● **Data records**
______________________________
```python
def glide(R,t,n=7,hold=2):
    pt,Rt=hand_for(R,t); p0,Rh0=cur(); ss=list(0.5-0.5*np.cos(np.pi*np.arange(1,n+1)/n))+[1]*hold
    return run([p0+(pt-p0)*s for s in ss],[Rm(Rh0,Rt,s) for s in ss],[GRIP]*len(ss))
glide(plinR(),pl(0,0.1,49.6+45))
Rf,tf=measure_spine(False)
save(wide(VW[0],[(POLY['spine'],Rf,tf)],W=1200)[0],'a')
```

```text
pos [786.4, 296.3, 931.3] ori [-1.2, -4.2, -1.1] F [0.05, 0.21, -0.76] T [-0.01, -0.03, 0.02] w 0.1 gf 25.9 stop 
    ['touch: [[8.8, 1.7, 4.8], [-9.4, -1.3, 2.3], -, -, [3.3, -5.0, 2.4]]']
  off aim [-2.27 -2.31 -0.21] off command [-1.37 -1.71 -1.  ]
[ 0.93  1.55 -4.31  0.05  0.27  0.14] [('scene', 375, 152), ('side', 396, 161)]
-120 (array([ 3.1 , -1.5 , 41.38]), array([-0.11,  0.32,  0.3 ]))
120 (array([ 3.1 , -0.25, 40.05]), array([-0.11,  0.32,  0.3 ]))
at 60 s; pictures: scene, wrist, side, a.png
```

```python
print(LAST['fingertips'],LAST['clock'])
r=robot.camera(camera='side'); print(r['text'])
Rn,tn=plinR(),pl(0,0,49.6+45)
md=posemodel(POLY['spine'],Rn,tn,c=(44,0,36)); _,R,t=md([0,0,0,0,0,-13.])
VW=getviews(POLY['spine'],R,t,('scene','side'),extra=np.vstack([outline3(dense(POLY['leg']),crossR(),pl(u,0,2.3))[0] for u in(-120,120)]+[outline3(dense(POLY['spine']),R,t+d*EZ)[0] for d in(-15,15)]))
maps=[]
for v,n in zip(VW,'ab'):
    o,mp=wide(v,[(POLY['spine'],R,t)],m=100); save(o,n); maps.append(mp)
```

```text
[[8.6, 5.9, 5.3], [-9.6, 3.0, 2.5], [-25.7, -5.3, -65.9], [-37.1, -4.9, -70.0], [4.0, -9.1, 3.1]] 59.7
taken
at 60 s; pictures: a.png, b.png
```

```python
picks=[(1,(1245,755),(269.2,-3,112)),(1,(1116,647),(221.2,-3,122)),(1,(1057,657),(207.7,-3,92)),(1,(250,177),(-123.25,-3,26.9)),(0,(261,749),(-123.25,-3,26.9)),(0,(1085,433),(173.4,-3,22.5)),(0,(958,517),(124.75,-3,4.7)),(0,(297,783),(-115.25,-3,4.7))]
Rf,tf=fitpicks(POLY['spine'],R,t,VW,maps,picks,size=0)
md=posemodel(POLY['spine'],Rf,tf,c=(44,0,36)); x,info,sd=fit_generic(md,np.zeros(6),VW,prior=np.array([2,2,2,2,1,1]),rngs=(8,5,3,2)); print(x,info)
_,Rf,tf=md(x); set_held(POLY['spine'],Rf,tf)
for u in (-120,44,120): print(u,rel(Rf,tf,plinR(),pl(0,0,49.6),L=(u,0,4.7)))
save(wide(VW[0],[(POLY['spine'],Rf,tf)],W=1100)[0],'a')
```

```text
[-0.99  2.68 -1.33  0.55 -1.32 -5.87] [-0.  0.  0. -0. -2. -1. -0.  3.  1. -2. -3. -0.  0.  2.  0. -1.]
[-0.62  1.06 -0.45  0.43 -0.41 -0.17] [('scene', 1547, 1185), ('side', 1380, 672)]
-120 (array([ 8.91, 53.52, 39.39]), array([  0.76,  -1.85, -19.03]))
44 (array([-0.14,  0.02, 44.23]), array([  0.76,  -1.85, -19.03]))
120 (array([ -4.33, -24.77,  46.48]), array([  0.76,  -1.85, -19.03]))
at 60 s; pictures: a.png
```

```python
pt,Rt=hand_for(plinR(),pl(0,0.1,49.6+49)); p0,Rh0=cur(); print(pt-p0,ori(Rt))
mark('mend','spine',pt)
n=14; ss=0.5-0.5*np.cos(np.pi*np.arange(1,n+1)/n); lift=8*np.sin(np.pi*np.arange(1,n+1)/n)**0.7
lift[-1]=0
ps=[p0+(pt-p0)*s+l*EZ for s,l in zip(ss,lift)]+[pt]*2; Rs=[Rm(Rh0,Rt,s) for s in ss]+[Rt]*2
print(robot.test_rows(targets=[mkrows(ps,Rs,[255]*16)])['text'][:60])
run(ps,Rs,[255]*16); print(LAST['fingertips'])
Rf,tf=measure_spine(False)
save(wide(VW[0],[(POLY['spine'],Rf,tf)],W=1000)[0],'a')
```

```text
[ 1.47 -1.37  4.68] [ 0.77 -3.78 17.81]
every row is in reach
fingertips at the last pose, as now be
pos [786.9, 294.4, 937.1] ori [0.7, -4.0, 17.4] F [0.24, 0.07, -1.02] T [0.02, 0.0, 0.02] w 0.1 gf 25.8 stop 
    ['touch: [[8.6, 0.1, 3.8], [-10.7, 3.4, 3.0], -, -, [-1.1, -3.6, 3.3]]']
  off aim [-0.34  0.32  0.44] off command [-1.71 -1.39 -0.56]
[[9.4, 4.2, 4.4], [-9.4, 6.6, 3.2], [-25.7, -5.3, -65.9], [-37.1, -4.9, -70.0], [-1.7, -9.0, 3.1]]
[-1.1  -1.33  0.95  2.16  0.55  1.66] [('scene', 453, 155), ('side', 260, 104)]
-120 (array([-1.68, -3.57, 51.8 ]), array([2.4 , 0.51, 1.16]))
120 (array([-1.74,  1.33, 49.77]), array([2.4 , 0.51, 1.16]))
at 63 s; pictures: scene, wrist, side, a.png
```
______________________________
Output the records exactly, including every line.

```python
def glide(R,t,n=7,hold=2):
    pt,Rt=hand_for(R,t); p0,Rh0=cur(); ss=list(0.5-0.5*np.cos(np.pi*np.arange(1,n+1)/n))+[1]*hold
    return run([p0+(pt-p0)*s for s in ss],[Rm(Rh0,Rt,s) for s in ss],[GRIP]*len(ss))
glide(plinR(),pl(0,0.1,49.6+45))
Rf,tf=measure_spine(False)
save(wide(VW[0],[(POLY['spine'],Rf,tf)],W=1200)[0],'a')
```

```text
pos [786.4, 296.3, 931.3] ori [-1.2, -4.2, -1.1] F [0.05, 0.21, -0.76] T [-0.01, -0.03, 0.02] w 0.1 gf 25.9 stop 
    ['touch: [[8.8, 1.7, 4.8], [-9.4, -1.3, 2.3], -, -, [3.3, -5.0, 2.4]]']
  off aim [-2.27 -2.31 -0.21] off command [-1.37 -1.71 -1.  ]
[ 0.93  1.55 -4.31  0.05  0.27  0.14] [('scene', 375, 152), ('side', 396, 161)]
-120 (array([ 3.1 , -1.5 , 41.38]), array([-0.11,  0.32,  0.3 ]))
120 (array([ 3.1 , -0.25, 40.05]), array([-0.11,  0.32,  0.3 ]))
at 60 s; pictures: scene, wrist, side, a.png
```

```python
print(LAST['fingertips'],LAST['clock'])
r=robot.camera(camera='side'); print(r['text'])
Rn,tn=plinR(),pl(0,0,49.6+45)
md=posemodel(POLY['spine'],Rn,tn,c=(44,0,36)); _,R,t=md([0,0,0,0,0,-13.])
VW=getviews(POLY['spine'],R,t,('scene','side'),extra=np.vstack([outline3(dense(POLY['leg']),crossR(),pl(u,0,2.3))[0] for u in(-120,120)]+[outline3(dense(POLY['spine']),R,t+d*EZ)[0] for d in(-15,15)]))
maps=[]
for v,n in zip(VW,'ab'):
    o,mp=wide(v,[(POLY['spine'],R,t)],m=100); save(o,n); maps.append(mp)
```

```text
[[8.6, 5.9, 5.3], [-9.6, 3.0, 2.5], [-25.7, -5.3, -65.9], [-37.1, -4.9, -70.0], [4.0, -9.1, 3.1]] 59.7
taken
at 60 s; pictures: a.png, b.png
```

```python
picks=[(1,(1245,755),(269.2,-3,112)),(1,(1116,647),(221.2,-3,122)),(1,(1057,657),(207.7,-3,92)),(1,(250,177),(-123.25,-3,26.9)),(0,(261,749),(-123.25,-3,26.9)),(0,(1085,433),(173.4,-3,22.5)),(0,(958,517),(124.75,-3,4.7)),(0,(297,783),(-115.25,-3,4.7))]
Rf,tf=fitpicks(POLY['spine'],R,t,VW,maps,picks,size=0)
md=posemodel(POLY['spine'],Rf,tf,c=(44,0,36)); x,info,sd=fit_generic(md,np.zeros(6),VW,prior=np.array([2,2,2,2,1,1]),rngs=(8,5,3,2)); print(x,info)
_,Rf,tf=md(x); set_held(POLY['spine'],Rf,tf)
for u in (-120,44,120): print(u,rel(Rf,tf,plinR(),pl(0,0,49.6),L=(u,0,4.7)))
save(wide(VW[0],[(POLY['spine'],Rf,tf)],W=1100)[0],'a')
```

```text
[-0.99  2.68 -1.33  0.55 -1.32 -5.87] [-0.  0.  0. -0. -2. -1. -0.  3.  1. -2. -3. -0.  0.  2.  0. -1.]
[-0.62  1.06 -0.45  0.43 -0.41 -0.17] [('scene', 1547, 1185), ('side', 1380, 672)]
-120 (array([ 8.91, 53.52, 39.39]), array([  0.76,  -1.85, -19.03]))
44 (array([-0.14,  0.02, 44.23]), array([  0.76,  -1.85, -19.03]))
120 (array([ -4.33, -24.77,  46.48]), array([  0.76,  -1.85, -19.03]))
at 60 s; pictures: a.png
```

```python
pt,Rt=hand_for(plinR(),pl(0,0.1,49.6+49)); p0,Rh0=cur(); print(pt-p0,ori(Rt))
mark('mend','spine',pt)
n=14; ss=0.5-0.5*np.cos(np.pi*np.arange(1,n+1)/n); lift=8*np.sin(np.pi*np.arange(1,n+1)/n)**0.7
lift[-1]=0
ps=[p0+(pt-p0)*s+l*EZ for s,l in zip(ss,lift)]+[pt]*2; Rs=[Rm(Rh0,Rt,s) for s in ss]+[Rt]*2
print(robot.test_rows(targets=[mkrows(ps,Rs,[255]*16)])['text'][:60])
run(ps,Rs,[255]*16); print(LAST['fingertips'])
Rf,tf=measure_spine(False)
save(wide(VW[0],[(POLY['spine'],Rf,tf)],W=1000)[0],'a')
```

```text
[ 1.47 -1.37  4.68] [ 0.77 -3.78 17.81]
every row is in reach
fingertips at the last pose, as now be
pos [786.9, 294.4, 937.1] ori [0.7, -4.0, 17.4] F [0.24, 0.07, -1.02] T [0.02, 0.0, 0.02] w 0.1 gf 25.8 stop 
    ['touch: [[8.6, 0.1, 3.8], [-10.7, 3.4, 3.0], -, -, [-1.1, -3.6, 3.3]]']
  off aim [-0.34  0.32  0.44] off command [-1.71 -1.39 -0.56]
[[9.4, 4.2, 4.4], [-9.4, 6.6, 3.2], [-25.7, -5.3, -65.9], [-37.1, -4.9, -70.0], [-1.7, -9.0, 3.1]]
[-1.1  -1.33  0.95  2.16  0.55  1.66] [('scene', 453, 155), ('side', 260, 104)]
-120 (array([-1.68, -3.57, 51.8 ]), array([2.4 , 0.51, 1.16]))
120 (array([-1.74,  1.33, 49.77]), array([2.4 , 0.51, 1.16]))
at 63 s; pictures: scene, wrist, side, a.png
```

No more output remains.